Takeda announced that the US Food and Drug Administration (FDA) has accepted its New Drug Application (NDA) for oveporexton and granted it Priority Review for the treatment of narcolepsy type 1 (NT1), a rare chronic neurological disorder. The FDA has set a Prescription Drug User Fee Act (PDUFA) target action date in the third quarter of this calendar year.

Oveporexton is an investigational oral orexin receptor 2 (OX2R)-selective agonist designed to address the underlying cause of NT1, orexin deficiency, by restoring orexin signalling. If approved, it could become the first orexin agonist therapy available for people living with NT1, potentially transforming the current treatment landscape.

Narcolepsy type 1 is characterised by excessive daytime sleepiness and cataplexy, a sudden loss of muscle tone. The condition can significantly impair daily functioning, affecting work, education and social interactions. Despite available therapies, many patients continue to experience persistent symptoms, highlighting a substantial unmet medical need.

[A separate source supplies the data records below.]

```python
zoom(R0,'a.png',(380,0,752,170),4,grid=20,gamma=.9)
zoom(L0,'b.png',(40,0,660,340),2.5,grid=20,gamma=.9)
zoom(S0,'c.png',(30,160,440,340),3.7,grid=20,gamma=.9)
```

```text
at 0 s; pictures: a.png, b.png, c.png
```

The NDA submission is supported by data from the global phase III FirstLight and RadiantLight trials. The studies demonstrated statistically significant and clinically meaningful improvements across multiple endpoints, including wakefulness, excessive daytime sleepiness, cataplexy, attention, quality of life and daily functioning. Results showed patients achieving near-normal ranges across a broad spectrum of symptoms. Oveporexton was generally well tolerated, with the most commonly reported adverse events being insomnia, urinary urgency and urinary frequency.

Oveporexton has previously received Breakthrough Therapy designation from the US FDA and China’s National Medical Products Administration (NMPA) for excessive daytime sleepiness in NT1, as well as Sakigake designation from Japan’s Ministry of Health, Labour and Welfare.